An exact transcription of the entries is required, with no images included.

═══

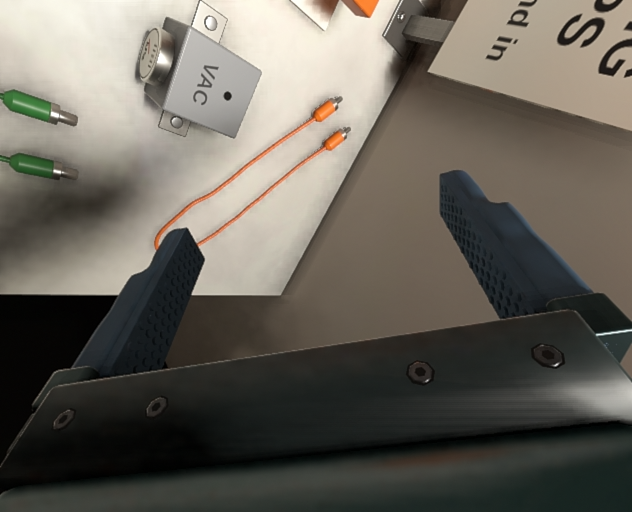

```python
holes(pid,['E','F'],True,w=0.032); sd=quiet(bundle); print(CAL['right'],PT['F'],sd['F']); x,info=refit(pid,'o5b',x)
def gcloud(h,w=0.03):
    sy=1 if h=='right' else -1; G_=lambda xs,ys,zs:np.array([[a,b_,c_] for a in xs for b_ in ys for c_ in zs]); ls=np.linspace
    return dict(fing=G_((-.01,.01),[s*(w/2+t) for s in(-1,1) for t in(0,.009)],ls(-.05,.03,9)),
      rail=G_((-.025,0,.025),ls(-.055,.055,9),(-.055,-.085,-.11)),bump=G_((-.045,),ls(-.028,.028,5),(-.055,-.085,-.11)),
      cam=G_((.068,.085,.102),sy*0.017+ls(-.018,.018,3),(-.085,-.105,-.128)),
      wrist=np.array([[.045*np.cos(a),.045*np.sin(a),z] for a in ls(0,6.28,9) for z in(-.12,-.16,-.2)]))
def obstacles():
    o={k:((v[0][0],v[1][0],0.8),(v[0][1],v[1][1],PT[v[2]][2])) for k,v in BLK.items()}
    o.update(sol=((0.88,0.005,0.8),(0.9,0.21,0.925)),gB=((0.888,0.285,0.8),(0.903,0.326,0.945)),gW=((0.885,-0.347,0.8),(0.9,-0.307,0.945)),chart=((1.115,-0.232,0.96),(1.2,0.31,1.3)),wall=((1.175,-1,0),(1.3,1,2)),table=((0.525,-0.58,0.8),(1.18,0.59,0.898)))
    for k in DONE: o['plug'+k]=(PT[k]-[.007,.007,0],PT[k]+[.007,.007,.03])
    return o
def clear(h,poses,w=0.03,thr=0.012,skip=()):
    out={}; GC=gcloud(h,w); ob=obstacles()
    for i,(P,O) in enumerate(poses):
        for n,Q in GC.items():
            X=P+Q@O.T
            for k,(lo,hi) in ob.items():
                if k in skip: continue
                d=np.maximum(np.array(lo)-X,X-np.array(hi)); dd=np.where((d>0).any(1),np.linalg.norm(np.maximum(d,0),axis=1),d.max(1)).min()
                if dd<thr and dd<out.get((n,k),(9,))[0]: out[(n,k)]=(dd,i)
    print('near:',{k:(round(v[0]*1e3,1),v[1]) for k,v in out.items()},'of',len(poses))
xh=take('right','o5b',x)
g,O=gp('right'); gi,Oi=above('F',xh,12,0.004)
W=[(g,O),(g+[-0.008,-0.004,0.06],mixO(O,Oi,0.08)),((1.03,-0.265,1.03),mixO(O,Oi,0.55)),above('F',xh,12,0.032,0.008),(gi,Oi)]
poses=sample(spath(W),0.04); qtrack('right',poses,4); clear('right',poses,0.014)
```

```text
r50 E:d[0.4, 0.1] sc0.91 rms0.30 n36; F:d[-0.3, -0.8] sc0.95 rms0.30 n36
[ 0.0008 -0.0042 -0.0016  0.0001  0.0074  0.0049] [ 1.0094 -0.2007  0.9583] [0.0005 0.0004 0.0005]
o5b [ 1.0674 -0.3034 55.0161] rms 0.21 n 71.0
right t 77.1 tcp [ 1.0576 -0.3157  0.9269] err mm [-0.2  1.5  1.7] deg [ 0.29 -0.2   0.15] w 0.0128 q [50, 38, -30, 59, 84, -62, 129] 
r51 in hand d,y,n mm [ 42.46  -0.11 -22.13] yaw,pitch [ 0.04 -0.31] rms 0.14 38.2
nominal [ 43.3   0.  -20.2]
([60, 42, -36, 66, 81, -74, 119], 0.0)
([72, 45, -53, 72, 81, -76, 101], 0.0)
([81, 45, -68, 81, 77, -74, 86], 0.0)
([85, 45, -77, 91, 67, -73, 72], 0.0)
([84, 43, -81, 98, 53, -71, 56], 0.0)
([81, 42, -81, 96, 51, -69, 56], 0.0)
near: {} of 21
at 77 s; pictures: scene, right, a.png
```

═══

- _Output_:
```python
holes(pid,['E','F'],True,w=0.032); sd=quiet(bundle); print(CAL['right'],PT['F'],sd['F']); x,info=refit(pid,'o5b',x)
def gcloud(h,w=0.03):
    sy=1 if h=='right' else -1; G_=lambda xs,ys,zs:np.array([[a,b_,c_] for a in xs for b_ in ys for c_ in zs]); ls=np.linspace
    return dict(fing=G_((-.01,.01),[s*(w/2+t) for s in(-1,1) for t in(0,.009)],ls(-.05,.03,9)),
      rail=G_((-.025,0,.025),ls(-.055,.055,9),(-.055,-.085,-.11)),bump=G_((-.045,),ls(-.028,.028,5),(-.055,-.085,-.11)),
      cam=G_((.068,.085,.102),sy*0.017+ls(-.018,.018,3),(-.085,-.105,-.128)),
      wrist=np.array([[.045*np.cos(a),.045*np.sin(a),z] for a in ls(0,6.28,9) for z in(-.12,-.16,-.2)]))
def obstacles():
    o={k:((v[0][0],v[1][0],0.8),(v[0][1],v[1][1],PT[v[2]][2])) for k,v in BLK.items()}
    o.update(sol=((0.88,0.005,0.8),(0.9,0.21,0.925)),gB=((0.888,0.285,0.8),(0.903,0.326,0.945)),gW=((0.885,-0.347,0.8),(0.9,-0.307,0.945)),chart=((1.115,-0.232,0.96),(1.2,0.31,1.3)),wall=((1.175,-1,0),(1.3,1,2)),table=((0.525,-0.58,0.8),(1.18,0.59,0.898)))
    for k in DONE: o['plug'+k]=(PT[k]-[.007,.007,0],PT[k]+[.007,.007,.03])
    return o
def clear(h,poses,w=0.03,thr=0.012,skip=()):
    out={}; GC=gcloud(h,w); ob=obstacles()
    for i,(P,O) in enumerate(poses):
        for n,Q in GC.items():
            X=P+Q@O.T
            for k,(lo,hi) in ob.items():
                if k in skip: continue
                d=np.maximum(np.array(lo)-X,X-np.array(hi)); dd=np.where((d>0).any(1),np.linalg.norm(np.maximum(d,0),axis=1),d.max(1)).min()
                if dd<thr and dd<out.get((n,k),(9,))[0]: out[(n,k)]=(dd,i)
    print('near:',{k:(round(v[0]*1e3,1),v[1]) for k,v in out.items()},'of',len(poses))
xh=take('right','o5b',x)
g,O=gp('right'); gi,Oi=above('F',xh,12,0.004)
W=[(g,O),(g+[-0.008,-0.004,0.06],mixO(O,Oi,0.08)),((1.03,-0.265,1.03),mixO(O,Oi,0.55)),above('F',xh,12,0.032,0.008),(gi,Oi)]
poses=sample(spath(W),0.04); qtrack('right',poses,4); clear('right',poses,0.014)
```

```text
r50 E:d[0.4, 0.1] sc0.91 rms0.30 n36; F:d[-0.3, -0.8] sc0.95 rms0.30 n36
[ 0.0008 -0.0042 -0.0016  0.0001  0.0074  0.0049] [ 1.0094 -0.2007  0.9583] [0.0005 0.0004 0.0005]
o5b [ 1.0674 -0.3034 55.0161] rms 0.21 n 71.0
right t 77.1 tcp [ 1.0576 -0.3157  0.9269] err mm [-0.2  1.5  1.7] deg [ 0.29 -0.2   0.15] w 0.0128 q [50, 38, -30, 59, 84, -62, 129] 
r51 in hand d,y,n mm [ 42.46  -0.11 -22.13] yaw,pitch [ 0.04 -0.31] rms 0.14 38.2
nominal [ 43.3   0.  -20.2]
([60, 42, -36, 66, 81, -74, 119], 0.0)
([72, 45, -53, 72, 81, -76, 101], 0.0)
([81, 45, -68, 81, 77, -74, 86], 0.0)
([85, 45, -77, 91, 67, -73, 72], 0.0)
([84, 43, -81, 98, 53, -71, 56], 0.0)
([81, 42, -81, 96, 51, -69, 56], 0.0)
near: {} of 21
at 77 s; pictures: scene, right, a.png
```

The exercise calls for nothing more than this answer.